Knowing better than to linger, the girl pulled Ziny down the hall.

“What the fuck is wrong with you?” he asked, stopping in front of me, his eyes flashing with a murderous rage.

I cocked my head to the side. “Well, that’s a weird way to say ‘thank you’.”

“Thank you?” he sneered.

“You’re welcome.” Gods, he was so easy.

His hands fisted. His jaw clenched. “Don’t you ever put a knife to either of them ever again.”

“Or what?” I challenged. “You going to kill me?”

Scoffing, I shook my head and went to step past him with a pat on his shoulder, but he grabbed my arm and twisted it behind me. Shoving me into the wall, he held me there, his body caging mine.

Adrenaline shot through me, but I didn’t try to get away. I needed him to get into Midnights even if I no longer trusted him to protect me after he tried to take off my leg at the restaurant. No one else would do now that we’d met the Dame.

His breath hitting my ear, he growled, “Yes, and that time, I won’t bring you back.”

I snorted, calling his bluff. “Yes, you will. You hate me too much.”

“Not as much as I would hate myself,” he said softly.

Turning my head, I looked at him. His eyes pierced mine, and I realised he felt responsible for my actions now that he’d resurrected me. What a fool. The trick to not feeling guilty was to not take responsibility for anything. That’s what my therapist said.

“That is not what he says.”

“I’m paraphrasing.”

She rolled her eyes. “He said, ‘Don’t stress over things you can’t control.’”

“Which is exactly what I just said!”

Focusing back on Redric, I sighed. “I really did help them, you know.
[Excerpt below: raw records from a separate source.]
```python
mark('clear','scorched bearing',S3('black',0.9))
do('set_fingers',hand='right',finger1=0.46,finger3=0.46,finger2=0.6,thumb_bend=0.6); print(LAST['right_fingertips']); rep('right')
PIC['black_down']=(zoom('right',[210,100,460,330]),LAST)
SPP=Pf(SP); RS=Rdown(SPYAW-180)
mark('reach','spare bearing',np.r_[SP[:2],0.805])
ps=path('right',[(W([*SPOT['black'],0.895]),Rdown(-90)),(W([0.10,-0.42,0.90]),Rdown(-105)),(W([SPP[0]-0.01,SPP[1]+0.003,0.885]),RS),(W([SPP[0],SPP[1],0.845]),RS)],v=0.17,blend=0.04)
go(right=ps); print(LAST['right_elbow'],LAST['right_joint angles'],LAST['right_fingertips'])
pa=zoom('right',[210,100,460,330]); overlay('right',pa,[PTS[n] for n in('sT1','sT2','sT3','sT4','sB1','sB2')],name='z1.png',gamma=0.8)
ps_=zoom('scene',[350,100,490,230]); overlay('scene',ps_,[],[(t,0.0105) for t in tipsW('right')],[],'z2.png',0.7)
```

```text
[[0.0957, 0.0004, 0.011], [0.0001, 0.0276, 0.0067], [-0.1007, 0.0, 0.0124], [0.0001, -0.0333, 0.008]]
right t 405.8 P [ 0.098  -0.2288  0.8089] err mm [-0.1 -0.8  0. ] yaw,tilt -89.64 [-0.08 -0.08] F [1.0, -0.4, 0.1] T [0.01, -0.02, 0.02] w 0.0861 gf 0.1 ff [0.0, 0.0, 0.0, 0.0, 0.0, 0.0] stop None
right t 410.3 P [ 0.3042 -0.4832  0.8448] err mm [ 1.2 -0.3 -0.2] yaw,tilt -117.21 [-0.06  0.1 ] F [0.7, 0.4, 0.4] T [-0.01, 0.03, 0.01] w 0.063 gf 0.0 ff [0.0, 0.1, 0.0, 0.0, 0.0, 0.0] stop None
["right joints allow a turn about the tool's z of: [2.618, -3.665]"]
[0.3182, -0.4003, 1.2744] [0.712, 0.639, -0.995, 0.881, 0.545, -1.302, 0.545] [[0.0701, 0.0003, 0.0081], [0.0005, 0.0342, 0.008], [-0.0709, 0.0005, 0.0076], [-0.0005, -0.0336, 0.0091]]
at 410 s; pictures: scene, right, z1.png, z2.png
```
The orphanages around here are just shopping malls for the mafia.”

“The only way you’d help someone was if they were on fire and you needed to pee.”

I grinned. “Still helping though, isn’t it?”
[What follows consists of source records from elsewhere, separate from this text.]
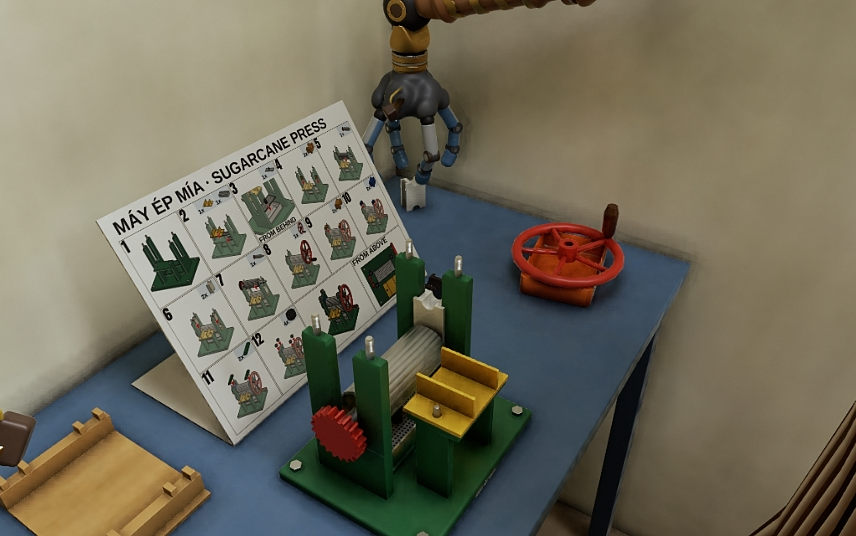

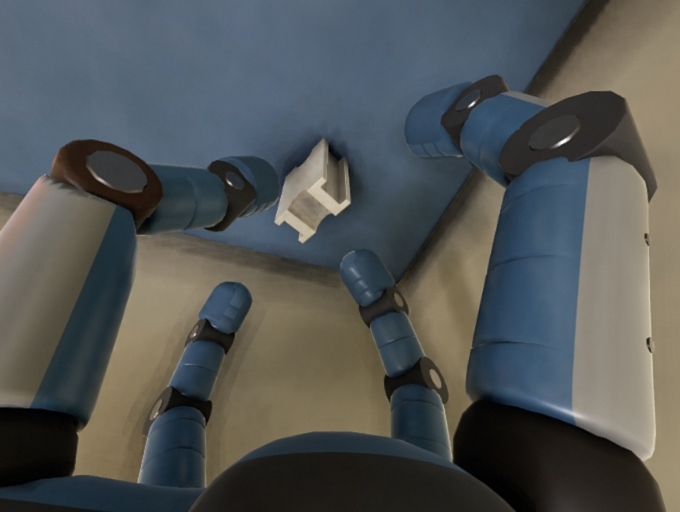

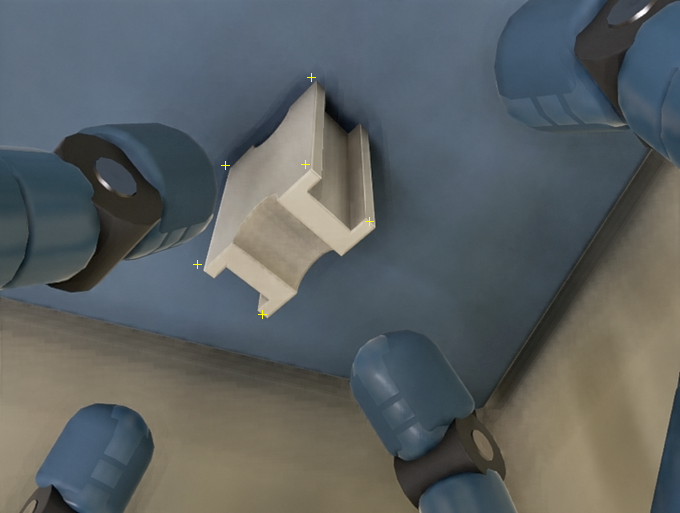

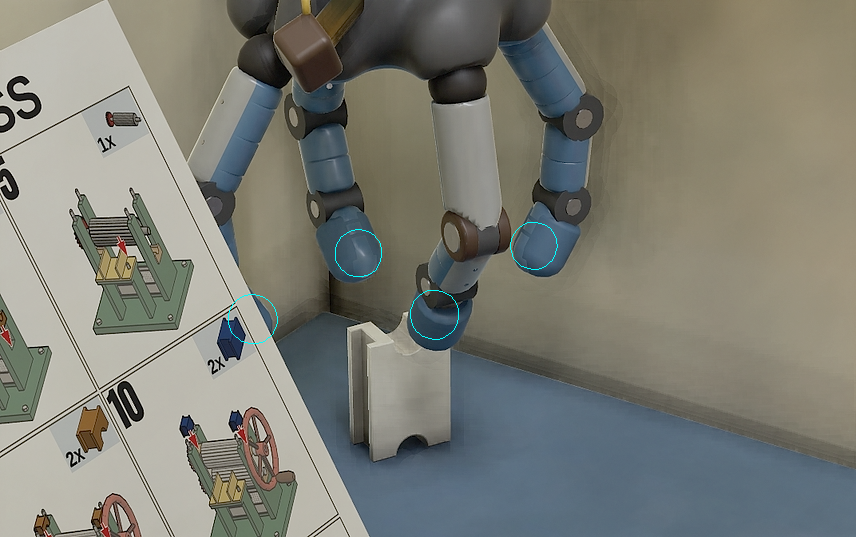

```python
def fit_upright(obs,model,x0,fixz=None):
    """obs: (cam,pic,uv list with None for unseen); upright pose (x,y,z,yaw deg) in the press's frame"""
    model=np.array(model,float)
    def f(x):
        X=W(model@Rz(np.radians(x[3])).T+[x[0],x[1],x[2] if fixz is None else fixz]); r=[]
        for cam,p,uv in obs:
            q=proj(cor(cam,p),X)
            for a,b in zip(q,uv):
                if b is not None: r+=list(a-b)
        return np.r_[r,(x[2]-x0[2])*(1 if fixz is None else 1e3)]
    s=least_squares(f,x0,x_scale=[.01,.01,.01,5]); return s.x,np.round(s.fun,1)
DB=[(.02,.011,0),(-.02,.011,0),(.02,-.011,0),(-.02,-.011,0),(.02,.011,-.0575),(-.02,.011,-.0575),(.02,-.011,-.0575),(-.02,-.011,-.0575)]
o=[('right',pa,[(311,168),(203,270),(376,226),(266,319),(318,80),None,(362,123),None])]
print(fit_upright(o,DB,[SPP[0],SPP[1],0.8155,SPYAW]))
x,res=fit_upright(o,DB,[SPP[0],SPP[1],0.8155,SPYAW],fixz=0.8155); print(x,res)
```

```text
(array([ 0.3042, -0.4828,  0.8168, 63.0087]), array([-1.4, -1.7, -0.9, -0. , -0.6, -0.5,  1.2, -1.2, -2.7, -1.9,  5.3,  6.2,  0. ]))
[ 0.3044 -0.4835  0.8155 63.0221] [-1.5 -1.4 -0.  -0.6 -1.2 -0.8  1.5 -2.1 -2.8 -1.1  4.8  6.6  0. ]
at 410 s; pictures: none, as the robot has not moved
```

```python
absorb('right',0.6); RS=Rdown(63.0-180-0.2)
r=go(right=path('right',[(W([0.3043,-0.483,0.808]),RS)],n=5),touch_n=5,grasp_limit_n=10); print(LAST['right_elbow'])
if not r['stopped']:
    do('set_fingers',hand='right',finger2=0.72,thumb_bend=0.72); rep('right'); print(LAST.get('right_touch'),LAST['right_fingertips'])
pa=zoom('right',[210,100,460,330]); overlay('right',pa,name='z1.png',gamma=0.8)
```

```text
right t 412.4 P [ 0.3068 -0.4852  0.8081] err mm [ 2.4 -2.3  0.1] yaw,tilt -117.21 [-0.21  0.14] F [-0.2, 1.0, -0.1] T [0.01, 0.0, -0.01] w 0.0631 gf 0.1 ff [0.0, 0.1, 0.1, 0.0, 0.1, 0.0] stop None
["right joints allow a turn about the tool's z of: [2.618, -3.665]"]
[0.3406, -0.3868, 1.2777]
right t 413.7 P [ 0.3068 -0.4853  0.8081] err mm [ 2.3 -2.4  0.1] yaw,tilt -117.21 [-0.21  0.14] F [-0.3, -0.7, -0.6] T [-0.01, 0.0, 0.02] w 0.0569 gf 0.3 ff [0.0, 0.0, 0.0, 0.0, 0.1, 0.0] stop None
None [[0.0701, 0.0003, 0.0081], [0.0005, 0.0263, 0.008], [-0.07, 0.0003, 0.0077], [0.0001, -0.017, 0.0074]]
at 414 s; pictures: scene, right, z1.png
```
His lips didn’t even twitch. “I mean it, Evangeline. Don’t hurt them.”

“Okay. Sheesh.” When he released me, I rolled my shoulder and turned to face him. “It’s a six hours’ flight from here to Kholar. You got any food? I’m absolutely starving for some reason.”
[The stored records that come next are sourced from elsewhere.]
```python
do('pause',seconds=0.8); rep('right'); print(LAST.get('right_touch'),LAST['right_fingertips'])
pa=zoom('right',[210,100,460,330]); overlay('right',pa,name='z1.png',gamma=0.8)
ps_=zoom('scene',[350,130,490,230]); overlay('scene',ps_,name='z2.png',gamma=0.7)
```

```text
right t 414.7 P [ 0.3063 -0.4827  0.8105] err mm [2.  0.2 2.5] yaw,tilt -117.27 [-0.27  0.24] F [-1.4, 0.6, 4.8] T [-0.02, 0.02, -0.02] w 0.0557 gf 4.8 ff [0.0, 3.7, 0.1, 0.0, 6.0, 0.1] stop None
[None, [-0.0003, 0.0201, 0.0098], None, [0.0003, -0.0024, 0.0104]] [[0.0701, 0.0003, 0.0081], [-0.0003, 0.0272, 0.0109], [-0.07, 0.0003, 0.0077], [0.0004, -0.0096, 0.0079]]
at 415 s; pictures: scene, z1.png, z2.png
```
His eyes dropped to my lips for a heavy second before he yanked them back up again. Walking stiffly past me, he showed me into the kitchen. “You should make the kids something too.” When he turned to leave, I grabbed his arm.

“Uh, no. You make something. I need to go pack you a bag,” I said, heading out.

“I’m spitting in your sandwich.”

Grinning, I turned to look at him over my shoulder. “Now who’s being a child?”